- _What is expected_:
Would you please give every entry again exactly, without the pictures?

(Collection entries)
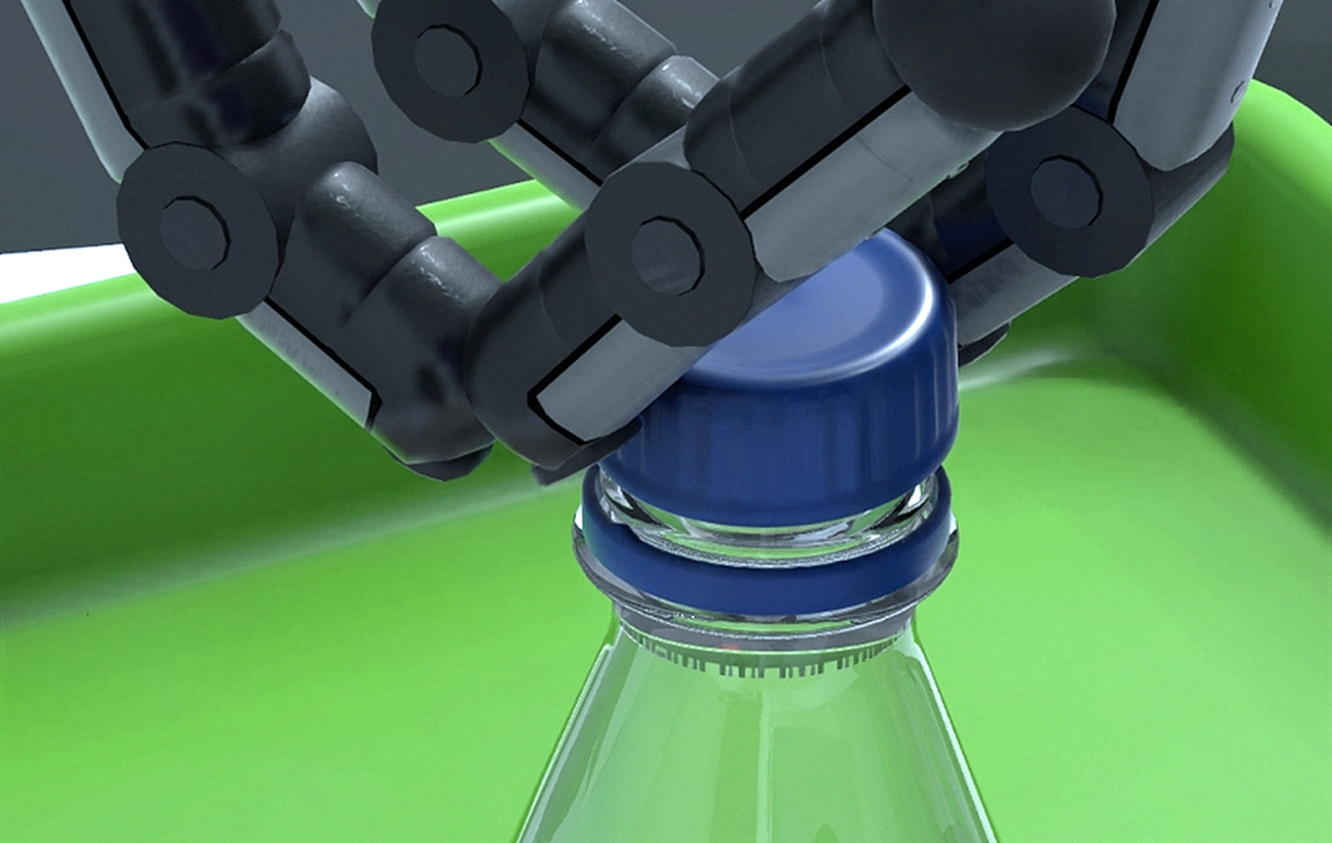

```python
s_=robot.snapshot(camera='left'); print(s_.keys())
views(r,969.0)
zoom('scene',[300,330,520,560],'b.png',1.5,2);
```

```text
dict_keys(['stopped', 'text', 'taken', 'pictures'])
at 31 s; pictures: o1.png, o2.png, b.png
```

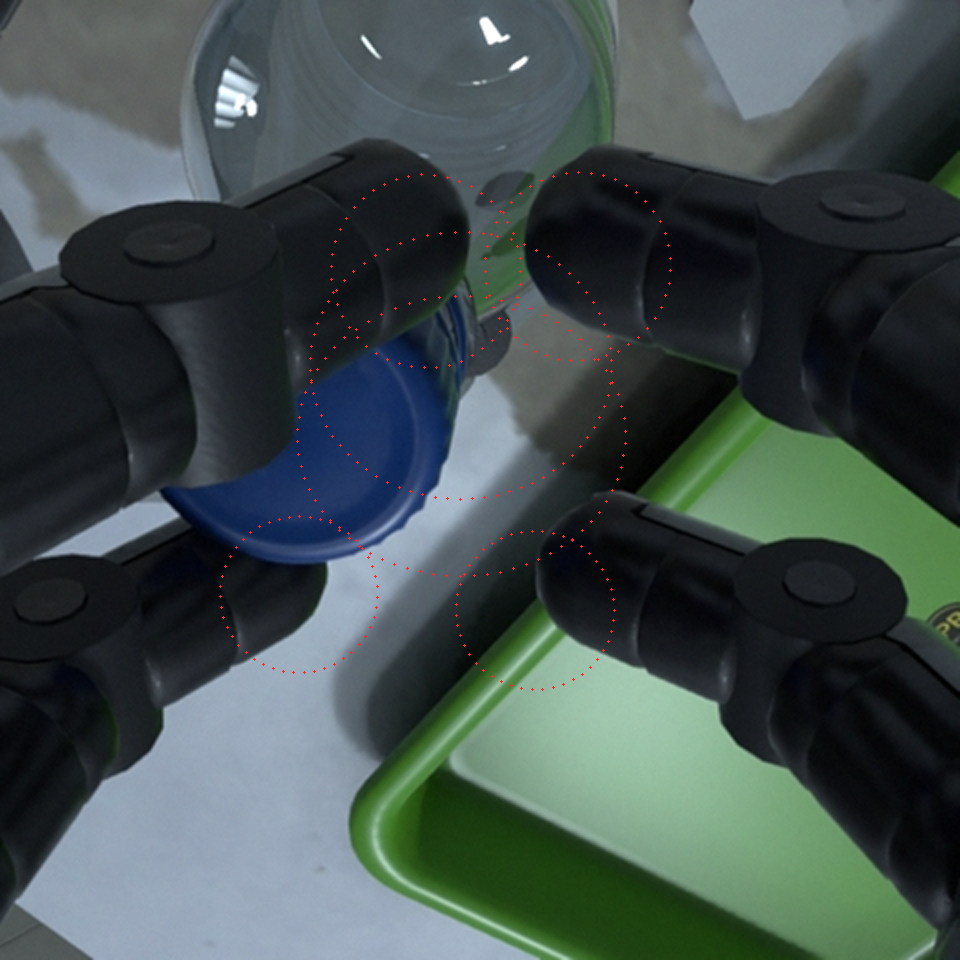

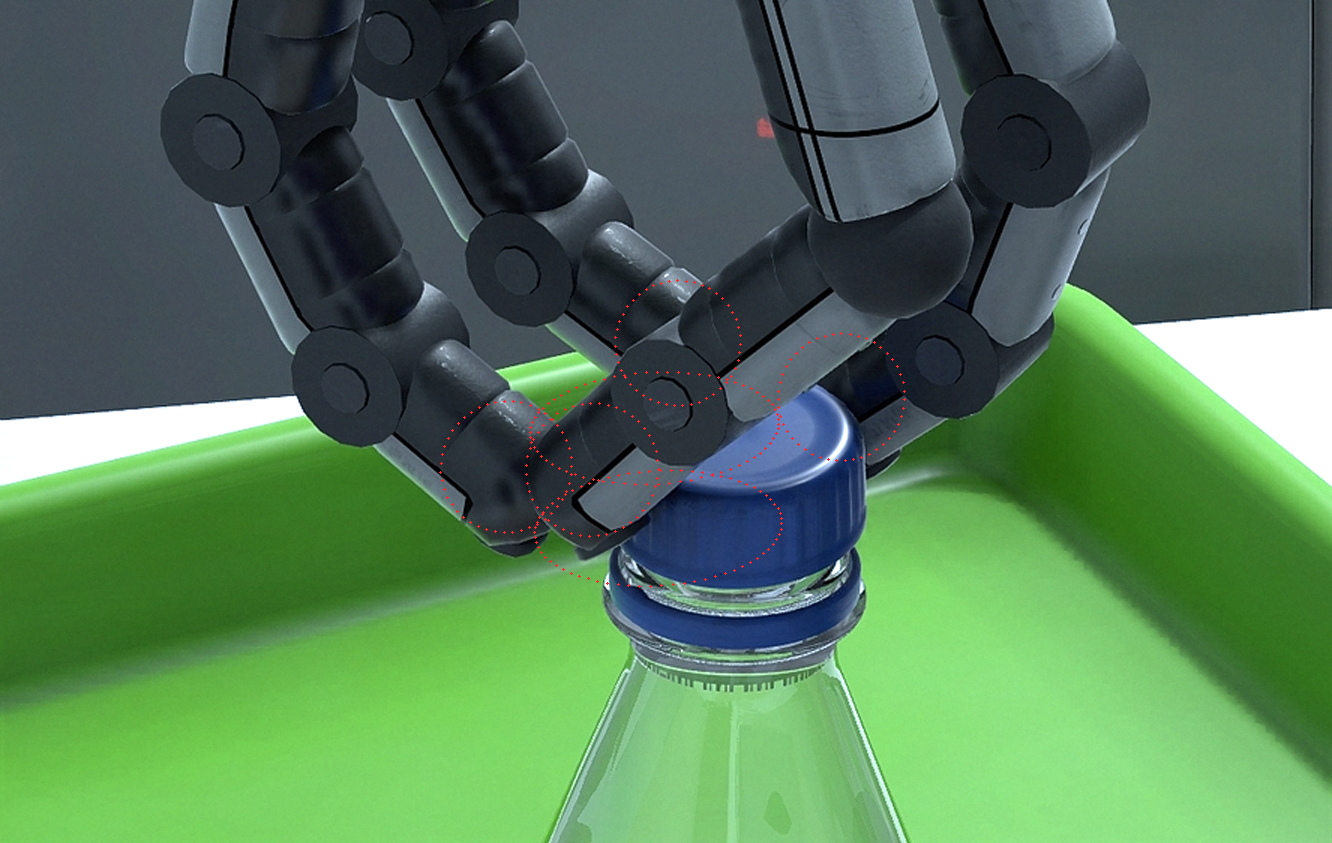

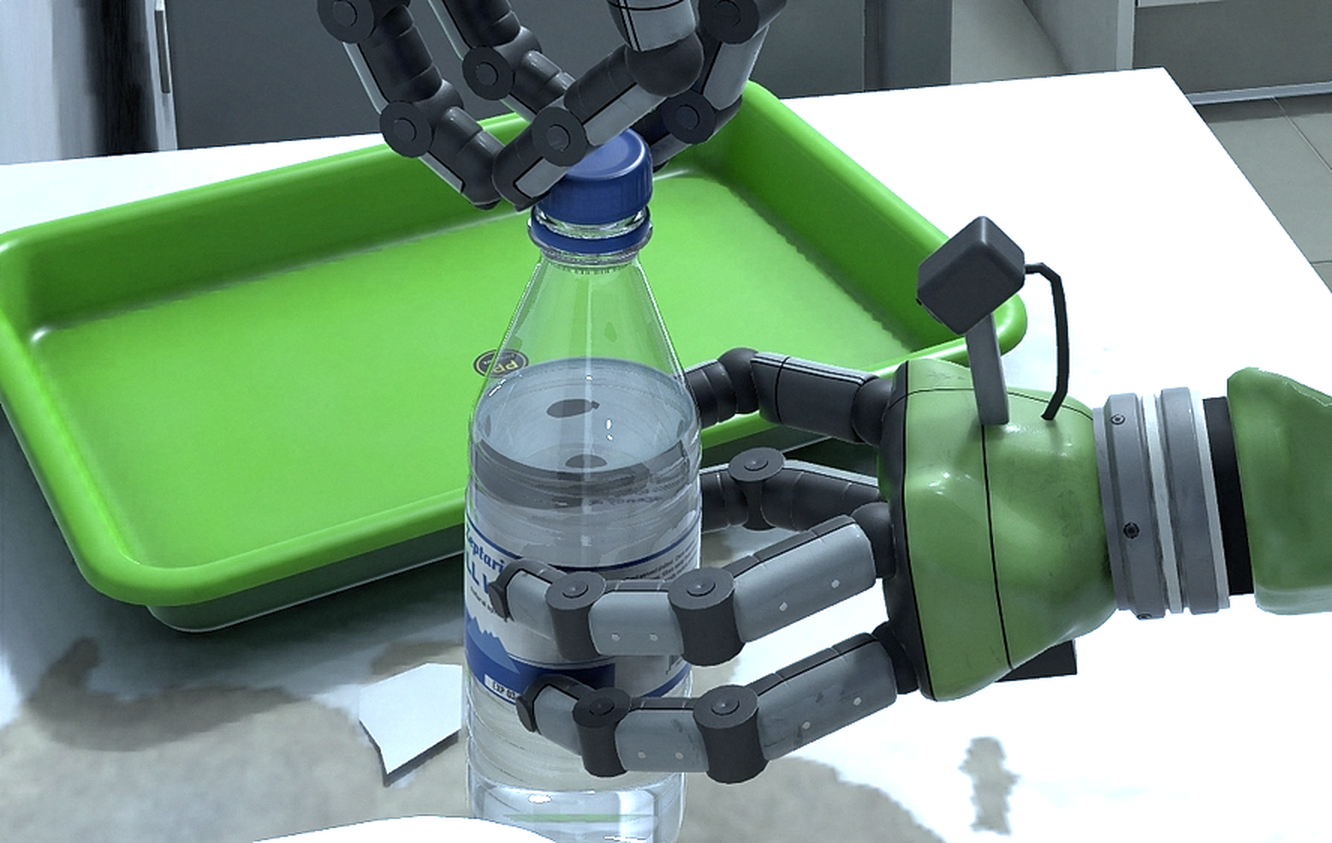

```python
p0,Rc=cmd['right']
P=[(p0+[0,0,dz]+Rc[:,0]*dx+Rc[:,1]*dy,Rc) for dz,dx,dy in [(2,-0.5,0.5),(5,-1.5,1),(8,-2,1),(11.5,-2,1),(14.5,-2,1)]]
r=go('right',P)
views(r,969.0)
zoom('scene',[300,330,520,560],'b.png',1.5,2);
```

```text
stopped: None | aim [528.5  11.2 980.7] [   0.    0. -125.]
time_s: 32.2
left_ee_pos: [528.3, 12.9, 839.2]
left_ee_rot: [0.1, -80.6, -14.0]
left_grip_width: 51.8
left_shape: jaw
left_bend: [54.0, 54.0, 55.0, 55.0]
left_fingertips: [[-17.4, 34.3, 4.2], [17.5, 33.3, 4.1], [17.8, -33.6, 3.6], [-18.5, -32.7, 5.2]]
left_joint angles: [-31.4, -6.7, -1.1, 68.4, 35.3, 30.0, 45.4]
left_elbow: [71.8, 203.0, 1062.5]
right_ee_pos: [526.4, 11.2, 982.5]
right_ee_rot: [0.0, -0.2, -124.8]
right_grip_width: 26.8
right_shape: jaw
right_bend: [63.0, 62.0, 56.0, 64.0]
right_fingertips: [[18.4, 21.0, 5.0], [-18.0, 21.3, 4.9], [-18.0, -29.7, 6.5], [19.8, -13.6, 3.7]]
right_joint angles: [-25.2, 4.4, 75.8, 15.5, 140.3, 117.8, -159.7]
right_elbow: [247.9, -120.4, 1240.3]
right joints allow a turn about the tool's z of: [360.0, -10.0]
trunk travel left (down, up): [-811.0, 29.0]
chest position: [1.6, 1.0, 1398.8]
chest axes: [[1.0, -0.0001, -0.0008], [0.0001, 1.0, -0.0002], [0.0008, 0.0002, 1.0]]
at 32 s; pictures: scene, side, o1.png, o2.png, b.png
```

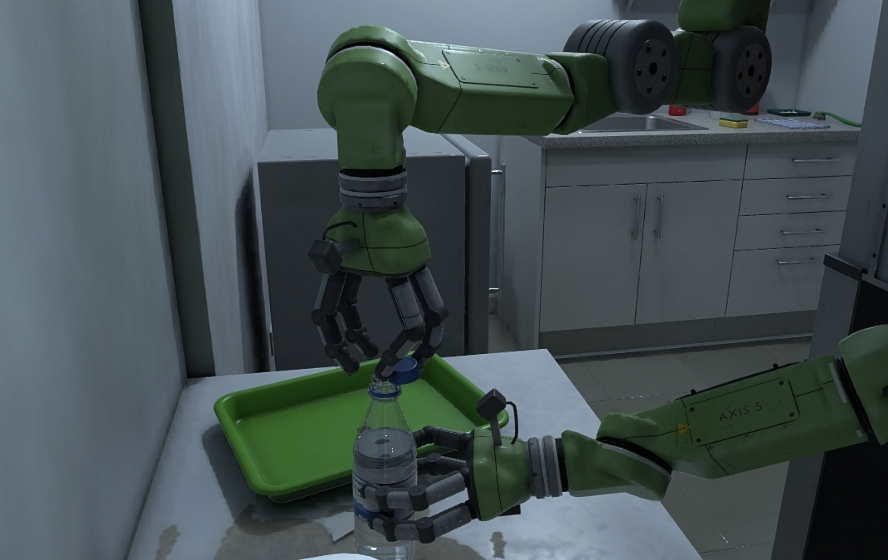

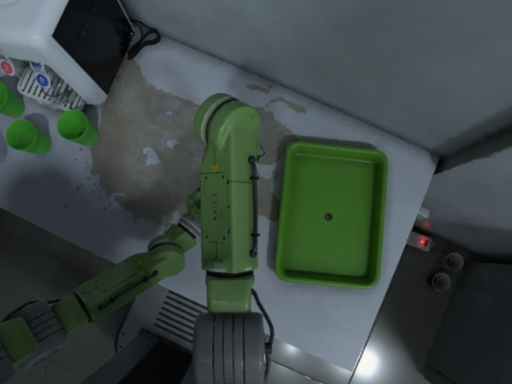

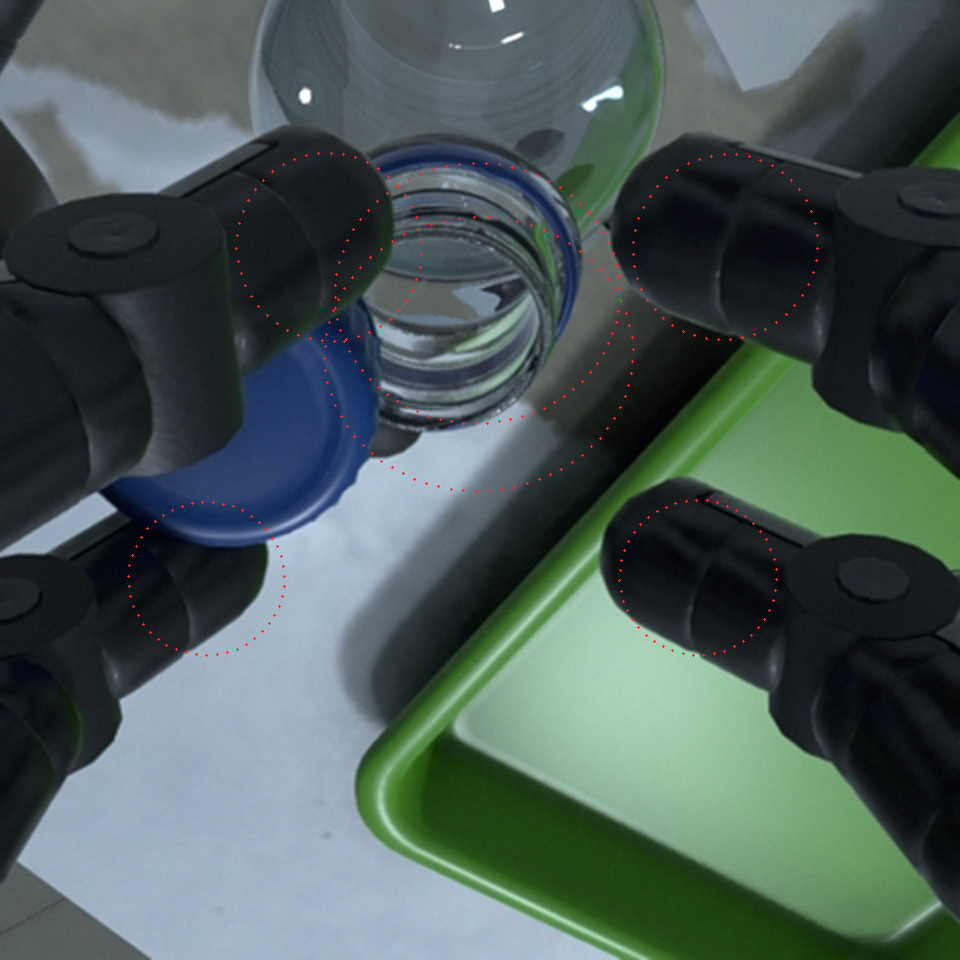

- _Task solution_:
```python
s_=robot.snapshot(camera='left'); print(s_.keys())
views(r,969.0)
zoom('scene',[300,330,520,560],'b.png',1.5,2);
```

```text
dict_keys(['stopped', 'text', 'taken', 'pictures'])
at 31 s; pictures: o1.png, o2.png, b.png
```




```python
p0,Rc=cmd['right']
P=[(p0+[0,0,dz]+Rc[:,0]*dx+Rc[:,1]*dy,Rc) for dz,dx,dy in [(2,-0.5,0.5),(5,-1.5,1),(8,-2,1),(11.5,-2,1),(14.5,-2,1)]]
r=go('right',P)
views(r,969.0)
zoom('scene',[300,330,520,560],'b.png',1.5,2);
```

```text
stopped: None | aim [528.5  11.2 980.7] [   0.    0. -125.]
time_s: 32.2
left_ee_pos: [528.3, 12.9, 839.2]
left_ee_rot: [0.1, -80.6, -14.0]
left_grip_width: 51.8
left_shape: jaw
left_bend: [54.0, 54.0, 55.0, 55.0]
left_fingertips: [[-17.4, 34.3, 4.2], [17.5, 33.3, 4.1], [17.8, -33.6, 3.6], [-18.5, -32.7, 5.2]]
left_joint angles: [-31.4, -6.7, -1.1, 68.4, 35.3, 30.0, 45.4]
left_elbow: [71.8, 203.0, 1062.5]
right_ee_pos: [526.4, 11.2, 982.5]
right_ee_rot: [0.0, -0.2, -124.8]
right_grip_width: 26.8
right_shape: jaw
right_bend: [63.0, 62.0, 56.0, 64.0]
right_fingertips: [[18.4, 21.0, 5.0], [-18.0, 21.3, 4.9], [-18.0, -29.7, 6.5], [19.8, -13.6, 3.7]]
right_joint angles: [-25.2, 4.4, 75.8, 15.5, 140.3, 117.8, -159.7]
right_elbow: [247.9, -120.4, 1240.3]
right joints allow a turn about the tool's z of: [360.0, -10.0]
trunk travel left (down, up): [-811.0, 29.0]
chest position: [1.6, 1.0, 1398.8]
chest axes: [[1.0, -0.0001, -0.0008], [0.0001, 1.0, -0.0002], [0.0008, 0.0002, 1.0]]
at 32 s; pictures: scene, side, o1.png, o2.png, b.png
```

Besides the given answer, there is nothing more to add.